Con el gen putativo insertado en el vector circular pBAC-lacZ (11151 bps)


(https://www.addgene.org/13422/sequences/) se procederá a la trasformación de una cepa E.
coli de laboratorio. Dicho vector consta de dos genes marcadores de selección: uno que
confiere resistencia a cloramfenicol (CmR) y otro “semáforo” que confiere color azul y codifica
para una beta-galactosidasa (lacZ).
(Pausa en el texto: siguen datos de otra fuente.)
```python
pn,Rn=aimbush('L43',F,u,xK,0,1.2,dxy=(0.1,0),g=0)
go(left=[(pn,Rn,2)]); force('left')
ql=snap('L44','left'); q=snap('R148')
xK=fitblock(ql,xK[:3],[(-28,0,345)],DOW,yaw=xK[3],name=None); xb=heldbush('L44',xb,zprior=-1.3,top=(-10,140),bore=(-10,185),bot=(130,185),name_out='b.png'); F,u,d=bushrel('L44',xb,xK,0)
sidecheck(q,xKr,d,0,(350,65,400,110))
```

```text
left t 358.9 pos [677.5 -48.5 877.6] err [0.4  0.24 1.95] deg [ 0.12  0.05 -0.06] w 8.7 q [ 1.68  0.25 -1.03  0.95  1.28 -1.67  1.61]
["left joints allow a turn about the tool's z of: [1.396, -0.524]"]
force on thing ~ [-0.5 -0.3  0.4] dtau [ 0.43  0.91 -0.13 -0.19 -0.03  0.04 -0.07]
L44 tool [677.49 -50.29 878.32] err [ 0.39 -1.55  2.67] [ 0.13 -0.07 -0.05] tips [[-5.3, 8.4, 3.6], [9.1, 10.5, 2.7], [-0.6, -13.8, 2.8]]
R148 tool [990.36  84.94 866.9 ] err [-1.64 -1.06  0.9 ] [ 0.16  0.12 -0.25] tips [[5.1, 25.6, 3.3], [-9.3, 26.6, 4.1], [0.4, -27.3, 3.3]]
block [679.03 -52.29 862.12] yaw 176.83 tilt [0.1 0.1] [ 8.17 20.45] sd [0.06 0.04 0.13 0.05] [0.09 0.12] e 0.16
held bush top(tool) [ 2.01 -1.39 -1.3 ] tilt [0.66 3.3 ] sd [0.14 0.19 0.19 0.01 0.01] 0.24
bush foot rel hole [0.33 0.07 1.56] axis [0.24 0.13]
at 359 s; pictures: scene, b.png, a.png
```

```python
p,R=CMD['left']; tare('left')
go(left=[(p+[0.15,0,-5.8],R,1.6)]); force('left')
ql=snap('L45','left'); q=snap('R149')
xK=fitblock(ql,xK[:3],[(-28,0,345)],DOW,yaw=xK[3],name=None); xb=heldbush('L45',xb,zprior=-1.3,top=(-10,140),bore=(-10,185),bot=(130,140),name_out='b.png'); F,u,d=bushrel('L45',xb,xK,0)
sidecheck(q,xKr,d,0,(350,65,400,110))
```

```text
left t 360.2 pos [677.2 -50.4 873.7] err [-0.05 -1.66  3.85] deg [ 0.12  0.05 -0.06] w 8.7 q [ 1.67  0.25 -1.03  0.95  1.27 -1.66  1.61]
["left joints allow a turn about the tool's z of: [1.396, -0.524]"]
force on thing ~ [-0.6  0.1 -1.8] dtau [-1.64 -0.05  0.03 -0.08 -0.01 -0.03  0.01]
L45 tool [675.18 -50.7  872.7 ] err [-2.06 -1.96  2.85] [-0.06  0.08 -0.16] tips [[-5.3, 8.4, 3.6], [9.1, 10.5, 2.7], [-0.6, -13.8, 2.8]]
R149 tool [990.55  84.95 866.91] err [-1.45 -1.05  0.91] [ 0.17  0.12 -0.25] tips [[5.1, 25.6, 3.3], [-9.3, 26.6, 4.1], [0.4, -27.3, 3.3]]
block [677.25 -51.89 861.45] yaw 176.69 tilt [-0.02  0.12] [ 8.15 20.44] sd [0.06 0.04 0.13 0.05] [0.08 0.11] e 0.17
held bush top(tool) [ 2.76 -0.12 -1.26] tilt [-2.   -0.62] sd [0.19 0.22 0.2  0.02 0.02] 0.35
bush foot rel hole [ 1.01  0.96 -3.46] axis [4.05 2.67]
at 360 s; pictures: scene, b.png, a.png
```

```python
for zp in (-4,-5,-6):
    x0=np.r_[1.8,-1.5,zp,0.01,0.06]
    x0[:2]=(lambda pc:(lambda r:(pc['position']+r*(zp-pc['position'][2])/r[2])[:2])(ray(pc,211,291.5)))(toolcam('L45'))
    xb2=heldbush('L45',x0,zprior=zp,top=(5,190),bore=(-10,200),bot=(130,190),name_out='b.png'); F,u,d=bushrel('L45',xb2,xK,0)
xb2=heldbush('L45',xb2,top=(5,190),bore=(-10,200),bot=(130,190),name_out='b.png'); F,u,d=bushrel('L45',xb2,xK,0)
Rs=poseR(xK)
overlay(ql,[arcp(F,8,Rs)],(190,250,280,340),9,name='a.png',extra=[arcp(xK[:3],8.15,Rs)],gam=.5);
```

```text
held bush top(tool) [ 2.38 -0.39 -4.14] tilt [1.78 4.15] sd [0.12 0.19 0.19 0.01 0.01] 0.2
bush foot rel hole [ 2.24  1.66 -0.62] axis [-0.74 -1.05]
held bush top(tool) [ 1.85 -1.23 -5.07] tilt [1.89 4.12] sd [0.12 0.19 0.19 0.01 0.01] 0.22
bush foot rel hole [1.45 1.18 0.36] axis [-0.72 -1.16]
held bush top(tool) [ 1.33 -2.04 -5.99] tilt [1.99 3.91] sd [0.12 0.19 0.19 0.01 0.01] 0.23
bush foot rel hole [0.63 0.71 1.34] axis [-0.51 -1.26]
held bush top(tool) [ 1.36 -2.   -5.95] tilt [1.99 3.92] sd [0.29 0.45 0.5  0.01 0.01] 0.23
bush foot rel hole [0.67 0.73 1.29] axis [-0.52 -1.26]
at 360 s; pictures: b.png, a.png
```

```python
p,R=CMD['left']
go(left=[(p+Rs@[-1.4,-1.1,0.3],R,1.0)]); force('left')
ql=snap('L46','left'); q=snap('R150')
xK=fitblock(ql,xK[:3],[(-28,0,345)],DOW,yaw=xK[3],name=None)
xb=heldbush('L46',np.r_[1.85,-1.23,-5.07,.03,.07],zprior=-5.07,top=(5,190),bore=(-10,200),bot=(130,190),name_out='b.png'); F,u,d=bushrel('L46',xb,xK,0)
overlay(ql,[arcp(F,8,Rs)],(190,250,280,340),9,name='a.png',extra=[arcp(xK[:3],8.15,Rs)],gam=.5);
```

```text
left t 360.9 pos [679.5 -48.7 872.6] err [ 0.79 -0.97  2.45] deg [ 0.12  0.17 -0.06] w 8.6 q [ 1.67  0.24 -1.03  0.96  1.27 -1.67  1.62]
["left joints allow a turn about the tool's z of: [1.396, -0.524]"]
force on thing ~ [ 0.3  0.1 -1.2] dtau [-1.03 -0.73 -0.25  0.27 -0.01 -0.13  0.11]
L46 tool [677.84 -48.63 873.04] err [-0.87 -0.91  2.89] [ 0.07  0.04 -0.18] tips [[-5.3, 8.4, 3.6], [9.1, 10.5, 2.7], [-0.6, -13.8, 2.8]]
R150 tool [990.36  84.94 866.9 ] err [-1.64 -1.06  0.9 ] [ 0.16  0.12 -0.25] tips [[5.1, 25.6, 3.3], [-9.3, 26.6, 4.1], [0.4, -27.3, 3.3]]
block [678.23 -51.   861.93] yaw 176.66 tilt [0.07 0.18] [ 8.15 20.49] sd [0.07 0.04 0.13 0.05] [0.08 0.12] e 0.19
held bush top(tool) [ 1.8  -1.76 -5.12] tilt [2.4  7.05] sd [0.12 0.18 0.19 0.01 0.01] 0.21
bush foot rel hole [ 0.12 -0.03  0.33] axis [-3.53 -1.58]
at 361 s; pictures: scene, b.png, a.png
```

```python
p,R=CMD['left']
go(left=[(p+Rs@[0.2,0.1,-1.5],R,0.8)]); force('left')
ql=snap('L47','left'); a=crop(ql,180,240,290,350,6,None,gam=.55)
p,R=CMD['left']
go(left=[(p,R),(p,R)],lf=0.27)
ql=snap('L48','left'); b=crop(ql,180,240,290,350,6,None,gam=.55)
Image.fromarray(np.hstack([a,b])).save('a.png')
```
El punto de inserción en el vector mediante extremos
cohesivos de pgaD en pBAC-lacZ ha sido ClaI.
El cultivo resultante de la transformación bacteriana previa dilución, se ha plaqueado en LB+
cloramfenicol+ lactosa+ X-gal y, en caso necesario, se ha efectuado replica platting en LB+
lactosa+ X-gal. La eficiencia de la transformación para este vector en E. coli es del 1/2000.

III. Cuestiones sobre la orientación del inserto

Una vez seleccionadas las colonias con el color adecuado y/o la resistencia o no a
cloramfenicol, no todo está hecho!. El inserto puede entrar en el vector en dos posibles
orientaciones pero, aún con la misma secuencia, solo una es la correcta, y al traducirse dará
lugar a la proteína buscada. Esto es, de 10 colonias con el fenotipo adecuado,
resistencia/sensibilidad y color, probablemente cinco serán portadores del vector con el
inserto bien orientado y las otras cinco no.

En un programa de búsqueda de enzimas de restricción, http://www.restrictionmapper.org/ se


ha visto que EcoRI corta tanto al vector circular pBAC-lacZ como al inserto, pgaD (1466pb), en
un solo punto, dando extremos cohesivos.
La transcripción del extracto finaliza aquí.